When Does Power Concede? Thwarting MAGA Will Take More Than Protest and Symbolic Resistance.
“To anyone who intends to come take away the freedom, opportunity, and dignity of Illinoisans, I would remind you that a happy warrior is still a warrior. You come for my people—you come through me.”
—Illinois Governor J.B. Pritzker
This remark at Governor Pritzker’s postelection press conference was the sole heartening thing I have heard since the debacle of November 5. Why?
Frederick Douglass famously asserted, “Power concedes nothing without a demand, it never has and it never will.” This maxim is usually invoked to stress the need for tenacity, as in the United Farm Workers’ “¡Sí, se puede!” (“Yes, we can!”), or the motto of African revolutionaries in the Portuguese colonies, “A luta continua” (“the struggle continues”), or the Wobbly martyr Joe Hill’s “Don’t mourn, organize.” But Douglass’s insight goes deeper. He understood that oppressive power will concede nothing except when confronted by a countervailing power; that moral righteousness and steadfast commitment avail little unless the oppressed grasp the necessary tools. The arc of justice does not bend by itself; it is bent—or not.

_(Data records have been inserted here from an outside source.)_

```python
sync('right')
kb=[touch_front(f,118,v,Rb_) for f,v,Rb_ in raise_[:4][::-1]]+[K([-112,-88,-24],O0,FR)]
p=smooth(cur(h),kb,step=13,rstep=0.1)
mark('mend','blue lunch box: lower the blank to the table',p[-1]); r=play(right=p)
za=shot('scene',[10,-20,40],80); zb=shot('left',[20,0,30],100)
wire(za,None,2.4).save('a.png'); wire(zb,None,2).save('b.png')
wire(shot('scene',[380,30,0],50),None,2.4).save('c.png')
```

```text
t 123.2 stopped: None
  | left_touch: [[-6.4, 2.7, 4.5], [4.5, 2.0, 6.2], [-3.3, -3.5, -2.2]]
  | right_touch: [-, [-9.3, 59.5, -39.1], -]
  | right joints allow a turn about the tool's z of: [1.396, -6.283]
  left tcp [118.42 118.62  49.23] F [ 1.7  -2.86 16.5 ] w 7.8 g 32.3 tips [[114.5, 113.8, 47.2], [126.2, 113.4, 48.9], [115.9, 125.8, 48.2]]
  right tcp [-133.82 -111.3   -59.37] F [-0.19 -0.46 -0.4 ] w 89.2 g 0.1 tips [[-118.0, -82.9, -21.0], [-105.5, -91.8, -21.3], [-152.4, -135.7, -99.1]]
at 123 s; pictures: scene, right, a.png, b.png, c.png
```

Certainly, resistance to MAGA will brew, but we need to be strategic about how to make that resistance effective. Progressives cannot afford to be like the proverbial French generals, always fighting the last war. In this case, the “last war” is the mass Women’s Marches of January 2017, the largest protests in US history—until the Black Lives Matter mobilizations in 2020! But today, when Trump has targeted dissenters and is itching to use federal and paramilitary forces against his opponents, those kinds of protests cannot be our only way to resist.
The question now is how to deploy actual power to block the vicious MAGA agenda once it takes control of the federal government.
In my view, we should take up one of the most effective forms of resistance to unjust authority in US history—fighting at the level of individual states and municipalities, where governors and legislatures, mayors and city councils act to protect their own citizens. Yes, I am talking about “states’ rights.”
Here we face a problem of historical memory. Throughout the 20th century, the term “states’ rights” meant the right of a state to disfranchise, segregate, exclude from public services, and deny basic physical safety to some of its own citizens. That was the constitutional rationale underlying Jim Crow from Virginia to Texas, how Chicanos were treated in the Southwest, and Native American peoples virtually everywhere. In 1948, South Carolina Governor Strom Thurmond led a walkout from the Democratic convention when the party finally endorsed civil rights. He convened a States’ Rights Democratic Party and swept four states (South Carolina, Mississippi, Louisiana, Alabama) as the only “Democrat” on the ballot.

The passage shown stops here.